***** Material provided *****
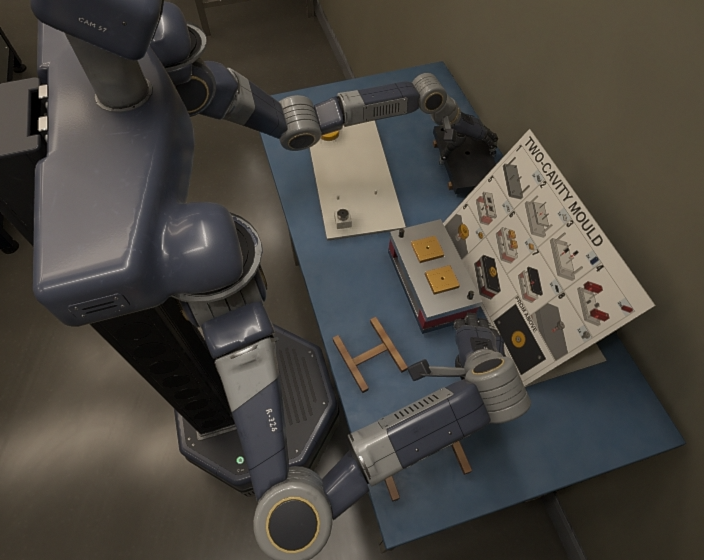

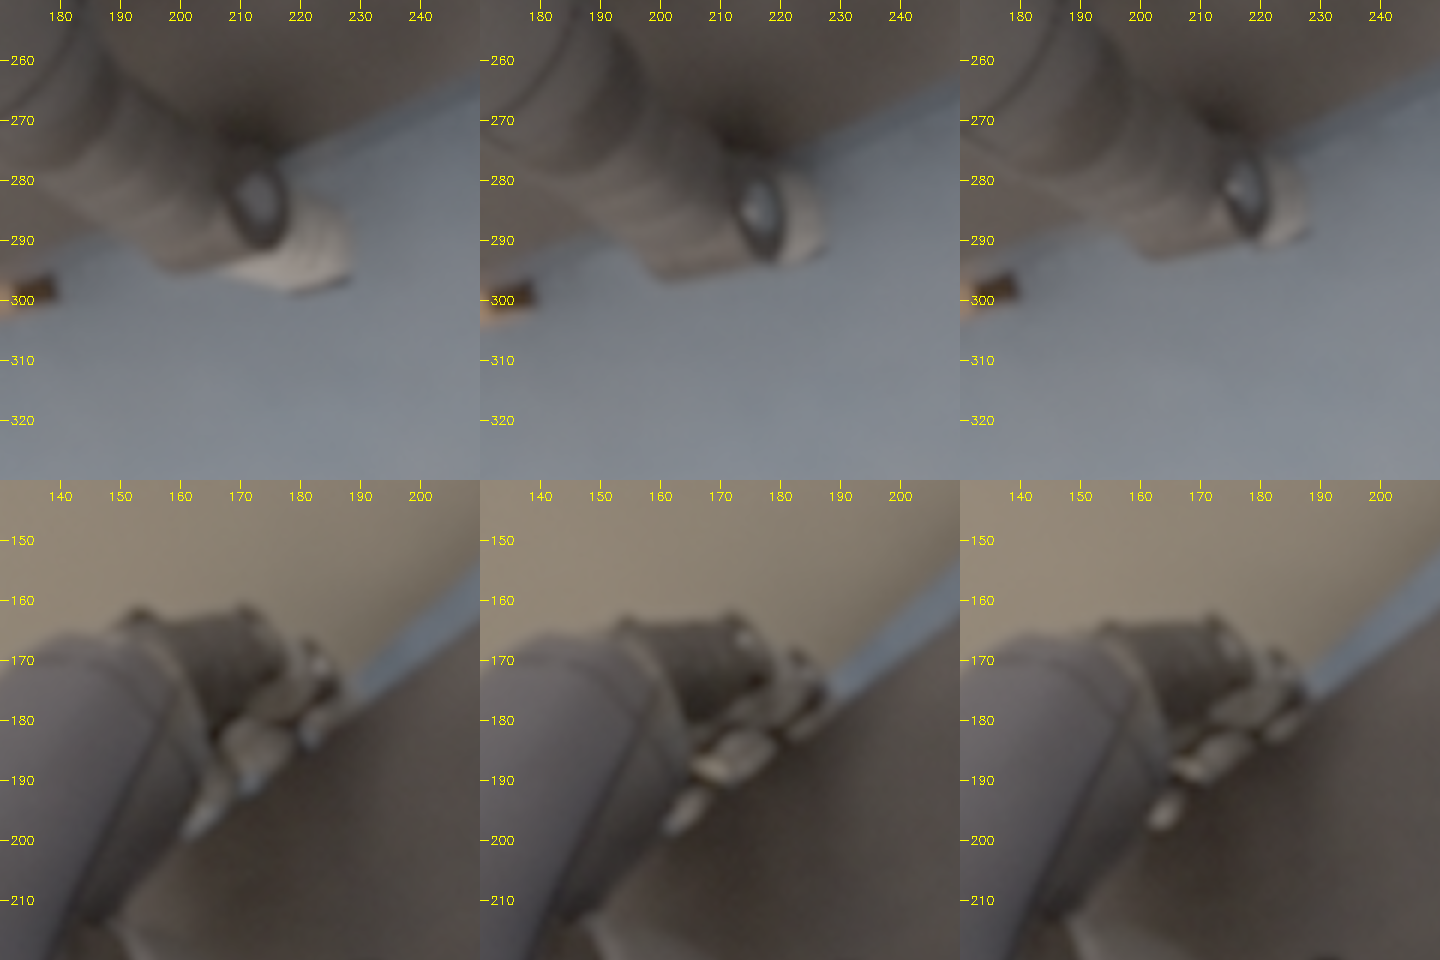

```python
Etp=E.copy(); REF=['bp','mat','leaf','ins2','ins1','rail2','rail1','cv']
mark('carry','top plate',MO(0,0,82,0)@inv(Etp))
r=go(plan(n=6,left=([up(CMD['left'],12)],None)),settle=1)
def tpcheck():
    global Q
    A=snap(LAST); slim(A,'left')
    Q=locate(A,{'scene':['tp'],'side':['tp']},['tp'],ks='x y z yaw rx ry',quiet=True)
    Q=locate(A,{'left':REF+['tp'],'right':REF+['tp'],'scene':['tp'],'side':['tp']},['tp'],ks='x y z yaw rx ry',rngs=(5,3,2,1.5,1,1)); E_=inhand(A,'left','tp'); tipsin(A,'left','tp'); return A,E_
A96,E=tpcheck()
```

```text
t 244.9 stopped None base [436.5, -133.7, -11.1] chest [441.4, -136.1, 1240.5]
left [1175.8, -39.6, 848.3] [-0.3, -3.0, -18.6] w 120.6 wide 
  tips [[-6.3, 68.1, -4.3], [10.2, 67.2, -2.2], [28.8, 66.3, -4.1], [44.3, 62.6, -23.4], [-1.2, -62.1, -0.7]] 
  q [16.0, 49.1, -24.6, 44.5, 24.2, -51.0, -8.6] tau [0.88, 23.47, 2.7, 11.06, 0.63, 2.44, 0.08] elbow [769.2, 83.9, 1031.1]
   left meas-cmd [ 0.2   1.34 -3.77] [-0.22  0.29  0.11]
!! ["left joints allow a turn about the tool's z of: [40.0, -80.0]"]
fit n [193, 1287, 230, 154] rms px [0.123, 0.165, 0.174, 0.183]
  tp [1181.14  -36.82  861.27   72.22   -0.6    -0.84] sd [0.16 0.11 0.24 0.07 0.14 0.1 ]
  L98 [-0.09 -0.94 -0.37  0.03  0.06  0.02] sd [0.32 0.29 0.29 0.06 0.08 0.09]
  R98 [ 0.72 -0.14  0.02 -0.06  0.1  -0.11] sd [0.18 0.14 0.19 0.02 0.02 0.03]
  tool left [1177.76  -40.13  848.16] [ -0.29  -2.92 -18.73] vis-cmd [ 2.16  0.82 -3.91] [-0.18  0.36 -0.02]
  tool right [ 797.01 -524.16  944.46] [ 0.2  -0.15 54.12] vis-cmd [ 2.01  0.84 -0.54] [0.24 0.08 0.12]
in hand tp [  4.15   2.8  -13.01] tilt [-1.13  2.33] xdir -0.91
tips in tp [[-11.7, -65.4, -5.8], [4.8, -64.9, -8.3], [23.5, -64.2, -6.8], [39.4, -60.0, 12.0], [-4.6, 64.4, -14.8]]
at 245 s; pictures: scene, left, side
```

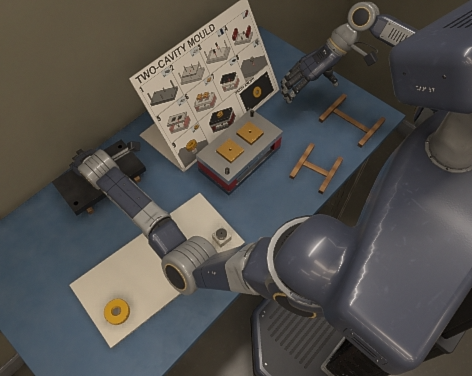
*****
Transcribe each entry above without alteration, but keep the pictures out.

```python
Etp=E.copy(); REF=['bp','mat','leaf','ins2','ins1','rail2','rail1','cv']
mark('carry','top plate',MO(0,0,82,0)@inv(Etp))
r=go(plan(n=6,left=([up(CMD['left'],12)],None)),settle=1)
def tpcheck():
    global Q
    A=snap(LAST); slim(A,'left')
    Q=locate(A,{'scene':['tp'],'side':['tp']},['tp'],ks='x y z yaw rx ry',quiet=True)
    Q=locate(A,{'left':REF+['tp'],'right':REF+['tp'],'scene':['tp'],'side':['tp']},['tp'],ks='x y z yaw rx ry',rngs=(5,3,2,1.5,1,1)); E_=inhand(A,'left','tp'); tipsin(A,'left','tp'); return A,E_
A96,E=tpcheck()
```

```text
t 244.9 stopped None base [436.5, -133.7, -11.1] chest [441.4, -136.1, 1240.5]
left [1175.8, -39.6, 848.3] [-0.3, -3.0, -18.6] w 120.6 wide 
  tips [[-6.3, 68.1, -4.3], [10.2, 67.2, -2.2], [28.8, 66.3, -4.1], [44.3, 62.6, -23.4], [-1.2, -62.1, -0.7]] 
  q [16.0, 49.1, -24.6, 44.5, 24.2, -51.0, -8.6] tau [0.88, 23.47, 2.7, 11.06, 0.63, 2.44, 0.08] elbow [769.2, 83.9, 1031.1]
   left meas-cmd [ 0.2   1.34 -3.77] [-0.22  0.29  0.11]
!! ["left joints allow a turn about the tool's z of: [40.0, -80.0]"]
fit n [193, 1287, 230, 154] rms px [0.123, 0.165, 0.174, 0.183]
  tp [1181.14  -36.82  861.27   72.22   -0.6    -0.84] sd [0.16 0.11 0.24 0.07 0.14 0.1 ]
  L98 [-0.09 -0.94 -0.37  0.03  0.06  0.02] sd [0.32 0.29 0.29 0.06 0.08 0.09]
  R98 [ 0.72 -0.14  0.02 -0.06  0.1  -0.11] sd [0.18 0.14 0.19 0.02 0.02 0.03]
  tool left [1177.76  -40.13  848.16] [ -0.29  -2.92 -18.73] vis-cmd [ 2.16  0.82 -3.91] [-0.18  0.36 -0.02]
  tool right [ 797.01 -524.16  944.46] [ 0.2  -0.15 54.12] vis-cmd [ 2.01  0.84 -0.54] [0.24 0.08 0.12]
in hand tp [  4.15   2.8  -13.01] tilt [-1.13  2.33] xdir -0.91
tips in tp [[-11.7, -65.4, -5.8], [4.8, -64.9, -8.3], [23.5, -64.2, -6.8], [39.4, -60.0, 12.0], [-4.6, 64.4, -14.8]]
at 245 s; pictures: scene, left, side
```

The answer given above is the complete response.